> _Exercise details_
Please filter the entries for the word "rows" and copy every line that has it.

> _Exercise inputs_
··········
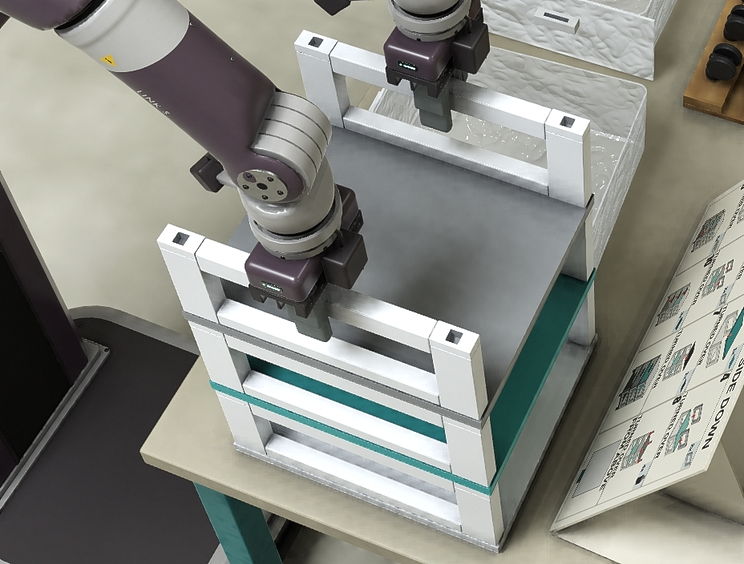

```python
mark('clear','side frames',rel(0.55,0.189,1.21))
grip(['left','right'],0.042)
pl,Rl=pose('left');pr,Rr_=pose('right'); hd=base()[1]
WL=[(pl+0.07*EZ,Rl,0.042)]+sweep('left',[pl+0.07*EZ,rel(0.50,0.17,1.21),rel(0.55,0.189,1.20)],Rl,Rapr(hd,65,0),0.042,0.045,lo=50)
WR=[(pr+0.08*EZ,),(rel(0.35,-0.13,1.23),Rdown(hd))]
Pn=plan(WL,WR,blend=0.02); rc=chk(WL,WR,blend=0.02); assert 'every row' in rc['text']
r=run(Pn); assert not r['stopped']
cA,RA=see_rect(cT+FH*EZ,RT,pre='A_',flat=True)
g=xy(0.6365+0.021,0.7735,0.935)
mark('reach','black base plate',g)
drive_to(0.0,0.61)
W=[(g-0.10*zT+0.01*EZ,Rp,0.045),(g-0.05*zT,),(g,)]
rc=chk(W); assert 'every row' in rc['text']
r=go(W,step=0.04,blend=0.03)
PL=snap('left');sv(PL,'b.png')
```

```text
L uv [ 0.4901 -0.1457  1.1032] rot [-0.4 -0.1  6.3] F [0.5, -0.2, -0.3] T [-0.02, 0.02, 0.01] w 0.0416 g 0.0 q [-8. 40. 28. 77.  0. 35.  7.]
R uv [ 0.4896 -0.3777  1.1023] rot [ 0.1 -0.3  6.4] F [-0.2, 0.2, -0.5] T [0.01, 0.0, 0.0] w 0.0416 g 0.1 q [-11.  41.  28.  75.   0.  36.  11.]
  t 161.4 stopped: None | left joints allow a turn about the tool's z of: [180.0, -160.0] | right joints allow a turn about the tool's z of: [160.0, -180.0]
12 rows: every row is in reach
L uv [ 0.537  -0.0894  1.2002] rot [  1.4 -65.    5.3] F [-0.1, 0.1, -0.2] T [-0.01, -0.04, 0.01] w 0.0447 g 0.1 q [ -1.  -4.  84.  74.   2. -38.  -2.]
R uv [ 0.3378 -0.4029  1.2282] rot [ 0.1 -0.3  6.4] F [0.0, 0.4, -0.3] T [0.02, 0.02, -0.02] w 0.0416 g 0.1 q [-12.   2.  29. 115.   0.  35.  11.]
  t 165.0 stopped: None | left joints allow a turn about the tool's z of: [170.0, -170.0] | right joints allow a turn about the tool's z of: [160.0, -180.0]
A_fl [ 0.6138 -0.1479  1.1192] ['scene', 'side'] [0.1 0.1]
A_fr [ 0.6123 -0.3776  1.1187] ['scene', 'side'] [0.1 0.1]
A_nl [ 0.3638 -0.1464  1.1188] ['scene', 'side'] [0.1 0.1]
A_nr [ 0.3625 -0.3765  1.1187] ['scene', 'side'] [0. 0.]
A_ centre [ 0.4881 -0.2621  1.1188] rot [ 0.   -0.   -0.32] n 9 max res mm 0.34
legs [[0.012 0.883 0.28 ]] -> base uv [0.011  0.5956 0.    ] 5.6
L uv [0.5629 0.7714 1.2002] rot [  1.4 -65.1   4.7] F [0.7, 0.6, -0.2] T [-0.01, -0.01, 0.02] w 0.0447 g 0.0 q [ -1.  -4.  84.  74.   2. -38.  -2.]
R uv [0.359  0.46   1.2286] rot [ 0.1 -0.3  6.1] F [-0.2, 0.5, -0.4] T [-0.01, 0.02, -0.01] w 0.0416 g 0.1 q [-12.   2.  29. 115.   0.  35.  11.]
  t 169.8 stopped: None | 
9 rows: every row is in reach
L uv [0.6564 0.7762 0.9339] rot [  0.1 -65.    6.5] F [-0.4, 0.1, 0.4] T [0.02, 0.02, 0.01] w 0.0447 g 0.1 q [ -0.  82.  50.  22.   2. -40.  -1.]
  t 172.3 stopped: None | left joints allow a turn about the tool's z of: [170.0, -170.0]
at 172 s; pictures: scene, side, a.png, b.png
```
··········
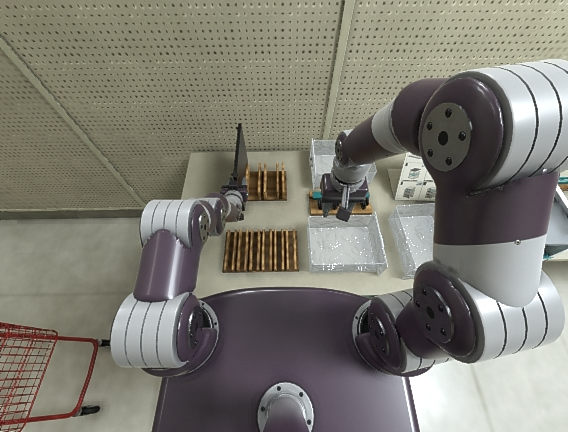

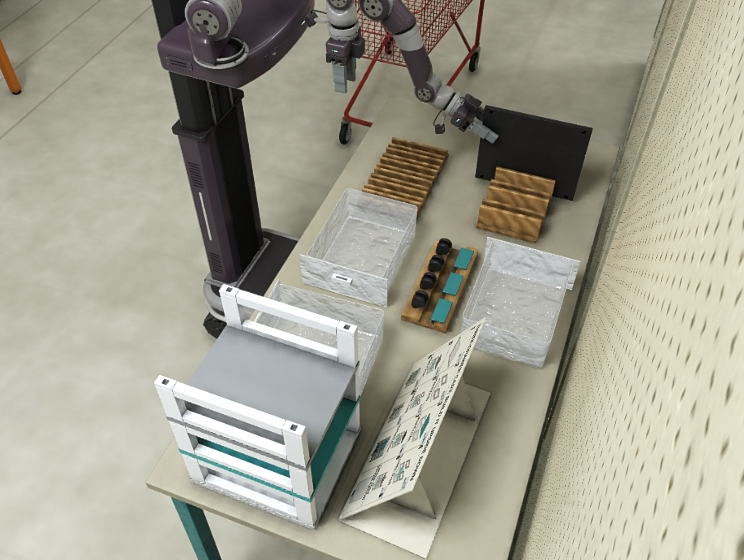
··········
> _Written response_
12 rows: every row is in reach
9 rows: every row is in reach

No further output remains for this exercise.